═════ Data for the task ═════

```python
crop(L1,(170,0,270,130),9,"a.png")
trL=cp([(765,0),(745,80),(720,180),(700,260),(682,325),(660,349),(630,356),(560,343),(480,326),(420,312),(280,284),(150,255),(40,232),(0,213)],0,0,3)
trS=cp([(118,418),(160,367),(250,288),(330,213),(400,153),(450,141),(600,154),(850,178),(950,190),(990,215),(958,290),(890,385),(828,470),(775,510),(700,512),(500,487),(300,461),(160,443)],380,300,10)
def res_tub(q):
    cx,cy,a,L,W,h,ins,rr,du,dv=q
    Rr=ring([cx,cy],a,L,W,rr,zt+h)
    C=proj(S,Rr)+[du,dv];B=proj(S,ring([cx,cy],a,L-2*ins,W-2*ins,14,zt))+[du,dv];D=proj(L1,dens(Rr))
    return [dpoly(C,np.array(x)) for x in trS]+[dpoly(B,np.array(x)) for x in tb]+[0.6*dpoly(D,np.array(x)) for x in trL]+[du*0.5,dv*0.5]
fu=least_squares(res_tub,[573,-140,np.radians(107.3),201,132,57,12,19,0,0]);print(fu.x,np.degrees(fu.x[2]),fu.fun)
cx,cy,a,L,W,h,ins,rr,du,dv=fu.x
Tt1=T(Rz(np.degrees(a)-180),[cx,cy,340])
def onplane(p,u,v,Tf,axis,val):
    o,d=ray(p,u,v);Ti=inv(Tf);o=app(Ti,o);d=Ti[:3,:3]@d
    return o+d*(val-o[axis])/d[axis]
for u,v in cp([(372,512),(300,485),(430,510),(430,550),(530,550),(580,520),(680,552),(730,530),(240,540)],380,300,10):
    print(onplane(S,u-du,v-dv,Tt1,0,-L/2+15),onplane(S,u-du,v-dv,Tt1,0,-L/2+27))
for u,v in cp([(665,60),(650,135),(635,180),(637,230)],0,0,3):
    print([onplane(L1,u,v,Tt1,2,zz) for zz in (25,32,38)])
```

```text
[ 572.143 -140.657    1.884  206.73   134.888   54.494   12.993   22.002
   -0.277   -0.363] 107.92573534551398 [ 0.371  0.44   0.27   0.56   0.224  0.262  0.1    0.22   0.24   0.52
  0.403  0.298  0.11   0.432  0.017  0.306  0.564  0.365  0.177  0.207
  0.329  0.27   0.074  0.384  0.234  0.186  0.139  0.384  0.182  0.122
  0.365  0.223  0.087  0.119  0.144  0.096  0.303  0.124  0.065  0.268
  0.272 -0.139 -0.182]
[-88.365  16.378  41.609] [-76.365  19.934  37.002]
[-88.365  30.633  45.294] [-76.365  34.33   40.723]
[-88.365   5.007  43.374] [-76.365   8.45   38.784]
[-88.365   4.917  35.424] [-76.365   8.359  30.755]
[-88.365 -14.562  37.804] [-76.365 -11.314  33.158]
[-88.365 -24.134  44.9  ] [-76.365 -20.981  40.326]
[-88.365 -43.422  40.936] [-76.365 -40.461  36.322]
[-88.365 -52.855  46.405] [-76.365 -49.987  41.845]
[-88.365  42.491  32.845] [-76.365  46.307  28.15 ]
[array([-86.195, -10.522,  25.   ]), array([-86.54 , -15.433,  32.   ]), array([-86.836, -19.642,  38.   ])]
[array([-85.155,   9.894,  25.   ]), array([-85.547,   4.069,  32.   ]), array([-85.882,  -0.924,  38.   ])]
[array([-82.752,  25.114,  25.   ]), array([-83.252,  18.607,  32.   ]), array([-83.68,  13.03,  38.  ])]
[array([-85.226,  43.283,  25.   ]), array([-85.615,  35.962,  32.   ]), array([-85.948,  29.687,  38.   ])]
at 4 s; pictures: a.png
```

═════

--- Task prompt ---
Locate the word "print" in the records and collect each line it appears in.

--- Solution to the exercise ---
fu=least_squares(res_tub,[573,-140,np.radians(107.3),201,132,57,12,19,0,0]);print(fu.x,np.degrees(fu.x[2]),fu.fun)
    print(onplane(S,u-du,v-dv,Tt1,0,-L/2+15),onplane(S,u-du,v-dv,Tt1,0,-L/2+27))
    print([onplane(L1,u,v,Tt1,2,zz) for zz in (25,32,38)])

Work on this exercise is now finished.